Ovviamente anche con gli Aquilotti non mancano le follie. Mario rimedia 30 ammonizioni e 4 espulsioni tra tutte le competizioni. Calcolando semplicemente, è una sanzione disciplinare ogni 173 minuti di gioco.
Come al solito, l’esperienza si chiude nel peggiore dei modi. A dicembre del 2018, poco prima di Natale, il tecnico dei francesi, ed ex compagno di squadra di Balotelli, Patrick Vieira, scarica definitivamente il suo attaccante: «Fin dall’inizio, è stato difficile gestirlo, tra mercato e ritardi di forma. Poi la situazione è peggiorata. Anche se il 98% dei suoi compagni gli vuole bene, la collaborazione tra di noi può essere definita un fallimento, proprio perché avevamo voglia di farcela».
L’Équipe parla di una rissa in allenamento tra Mario e Vieira, tanto che, il 23 gennaio seguente, il giocatore risolve il contratto e nel mercato invernale passa ai rivali del Marsiglia. Con l’OM, sotto la guida di Rudi Garcia, i numeri rispecchiano quello che ormai è un rendimento tecnico e comportamentale consolidato, un costante alternarsi di alti e bassi: 15 presenze, 8 gol, 5 ammonizioni e un’espulsione. A fine stagione rimane svincolato.
Il ritorno amaro
Il 18 agosto scorso, il Brescia ufficializza l’arrivo di Balotelli che veste così la maglia della città in cui è cresciuto. La fiducia è sotto zero, da parte di quasi tutti gli addetti ai lavori. Scetticismo, perplessità, in pochissimi credono nella nuova e tanto attesa ripartenza del Bad Boy.
In realtà, romanticismo a parte, i fatti parlano chiaro. A ventinove anni compiuti da qualche giorno, Mario sta ripartendo da una squadra neopromossa, che dovrà lottare con le unghie e con i denti per rimanere in Serie A. Sembra essere l’ennesima ultima possibilità per dimostrare di essere un grande giocatore. Ormai da tempo, il livello delle società per cui ha militato è andato calando stagione dopo stagione: troppo poco per uno con le sue potenzialità.

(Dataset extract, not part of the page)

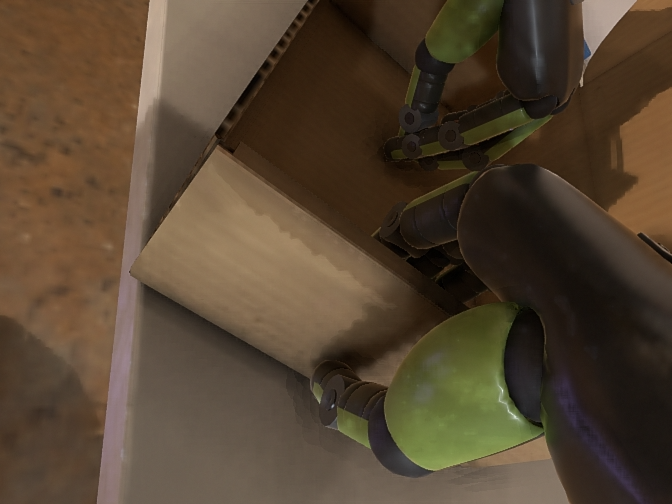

Alla fine, il ritorno a casa è amaro come il veleno. I tifosi lo acclamano, lo vedono come il profeta in patria, protagonista di una storia che potrebbe essere degna del più bel romanzo d’amore.

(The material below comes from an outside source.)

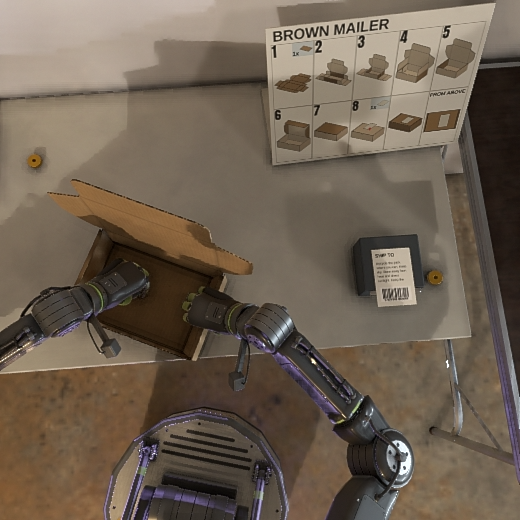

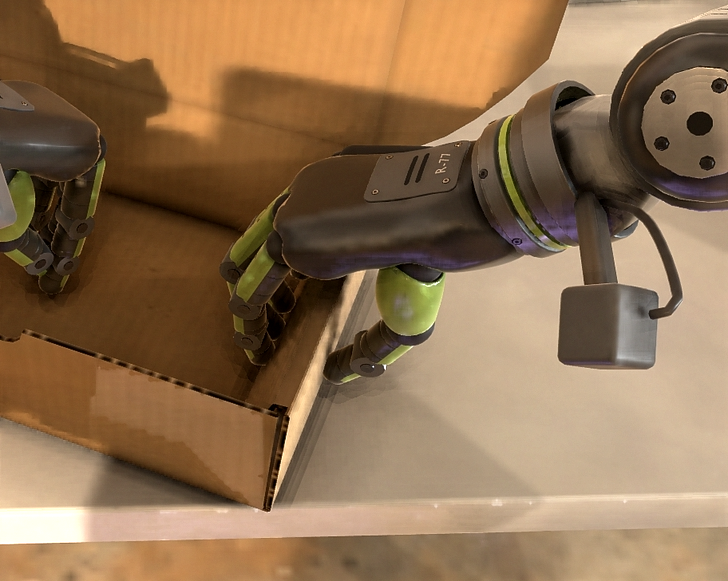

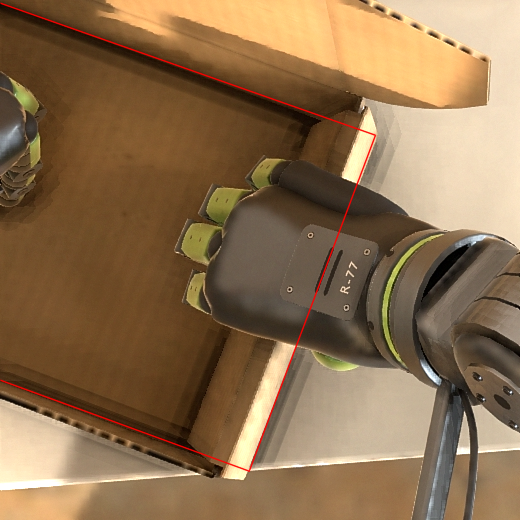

Non è così. Nonostante non abbia più niente da perdere, Supermario non trova la serenità giusta, non riesce a diventare il leader, il trascinatore sul piano tecnico e morale di una formazione che, al contrario, paga sempre di più il suo scarso apporto in gara. I soliti atteggiamenti in campo, quella flemma svogliata e superficiale ritorna a galla, forse perché in realtà è sempre stata sommersa da pochissima acqua.
I gol non arrivano, le giocate decisive si contano sulle dita di una mano. Stesso leitmotiv che si ripresenta, come nel teatro di Wagner, puntuale, purtroppo, da troppi anni. Le statistiche dicono 19 presenze, 5 gol, 6 ammonizioni e un’espulsione.
Tunnel
L’ufficialità della rescissione con le Rondinelle, dopo le ultime diatribe, è questione di ore, al massimo di giorni.
Un tunnel senza fine.
Se ne sono dette tante, in tutti questi anni, su di te, caro Mario. Ma alla fine resta sempre un’unica domanda, che ancora non ha trovato risposta: WHY ALWAYS YOU?